At trial, the Judge remanded the case back to Prudential to permit Ms. Schvartsman to submit evidence rebutting the opinion of Prudential’s reviewing physician. Kantor & Kantor, LLP discovered that the physician was not experienced in the field and that his “expertise” appeared to be limited to cosmetic procedures, such as Botox injections. After receiving this evidence, Prudential reversed its claim decision and Ms. Schvartsman was awarded her back benefits. Schvartsman v. Prudential Ins. Co. of America, Civil Action No. CV05-1950 PA (Ex)
Depression - AddictionKantor & Kantor, LLP represented a doctor seeking benefits due to three policies of disability income insurance. Our client was rendered totally and permanently disabled from his former occupation as an anesthesiologist due to severe depression and narcotic addiction, as defined under the disability insurance policies. Defendants unreasonably denied our client's claims without justification and terminated his claims in reckless disregard of his rights as an insured. The insurers' bad faith was evident from their conduct. They failed to properly investigate our client's claim, they ignored the opinion of our client's treating physician, they misrepresented facts to our client, and they failed to obtain an independent medical examination.

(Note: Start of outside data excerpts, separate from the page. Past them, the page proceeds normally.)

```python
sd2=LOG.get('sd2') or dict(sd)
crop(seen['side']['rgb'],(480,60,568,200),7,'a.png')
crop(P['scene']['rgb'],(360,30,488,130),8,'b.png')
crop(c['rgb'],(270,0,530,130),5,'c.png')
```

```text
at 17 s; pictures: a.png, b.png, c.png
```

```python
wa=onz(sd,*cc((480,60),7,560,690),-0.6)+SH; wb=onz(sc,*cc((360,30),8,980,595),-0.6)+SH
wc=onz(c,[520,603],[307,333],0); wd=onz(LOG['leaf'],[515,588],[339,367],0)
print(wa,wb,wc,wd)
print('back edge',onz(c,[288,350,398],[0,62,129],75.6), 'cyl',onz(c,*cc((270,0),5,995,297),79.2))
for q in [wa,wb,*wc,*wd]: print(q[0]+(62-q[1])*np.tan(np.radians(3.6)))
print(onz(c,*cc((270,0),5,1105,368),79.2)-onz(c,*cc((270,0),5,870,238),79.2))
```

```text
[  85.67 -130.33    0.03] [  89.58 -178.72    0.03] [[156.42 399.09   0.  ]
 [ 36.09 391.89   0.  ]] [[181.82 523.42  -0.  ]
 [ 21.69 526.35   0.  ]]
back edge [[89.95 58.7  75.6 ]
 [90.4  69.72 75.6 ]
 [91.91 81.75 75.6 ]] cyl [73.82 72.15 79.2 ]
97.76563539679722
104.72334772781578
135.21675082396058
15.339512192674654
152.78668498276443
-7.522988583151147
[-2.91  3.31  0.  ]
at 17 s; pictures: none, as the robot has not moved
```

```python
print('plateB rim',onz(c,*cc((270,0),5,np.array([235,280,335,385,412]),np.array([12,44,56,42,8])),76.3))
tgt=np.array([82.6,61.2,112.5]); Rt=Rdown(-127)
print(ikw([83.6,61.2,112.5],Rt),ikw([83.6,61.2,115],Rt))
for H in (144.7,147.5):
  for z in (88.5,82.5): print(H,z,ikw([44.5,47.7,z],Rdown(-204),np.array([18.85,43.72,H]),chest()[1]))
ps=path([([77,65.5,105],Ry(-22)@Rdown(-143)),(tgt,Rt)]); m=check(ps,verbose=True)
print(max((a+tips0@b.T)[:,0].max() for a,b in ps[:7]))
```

We settled the case favorably for our client.
Back/Spinal InjuryGloria Archuleta worked as a Customer Service Representative, for Hub Industries. Her job required constant sitting. Ms. Archuleta began to experience severe pain and sudden attacks on her right side, which rendered it impossible for her to sit for more than brief periods. Ms. Archuleta underwent surgery and was subsequently prescribed strong pain medication to alleviate her continuing pain. Ms. Archuleta’s doctors consistently supported her disability and advised the insurer that the plaintiff’s ability to perform her job was impaired by not only her pain but her strong pain medication. The trial court held, in a published opinion, that Reliance Standard acted in an arbitrary and capricious manner when it terminated the benefits. The insurer ignored Ms. Archuleta’s reports of pain and failed to investigate or consider the side effects of her pain medication. Archuleta v. Reliance Standard Life Ins. Co ., 504 F.Supp2d 876 (C.D., Cal, 2007).
Dr. Abdel Malek is a physician at Kaiser, where he had to discontinue his full-time practice due to a cardiac condition. He had been advised to work only part-time because the stress of his full-time job increased the possibility of a serious heart attack. Kaiser’s disability insurer, CIGNA, refused to pay Dr. Abdel Malek his disability benefits, stating that if Dr. Abdel Malek was “capable” of working part-time, he was “capable” of working full time.
The case was tried and the trial court issued an opinion that was published. The trial court found for Dr. Abdel Malek and stated that the severe risk associated with a full-time practice was sufficient grounds for disability status. The Court stated: “...it would be unreasonable to interpret “capable” to mean “capable until your condition kills you.” Abdel Malek v. Life Ins. Co. of N. America, 359 F.Supp2d 912 (C.D., Cal, 2005).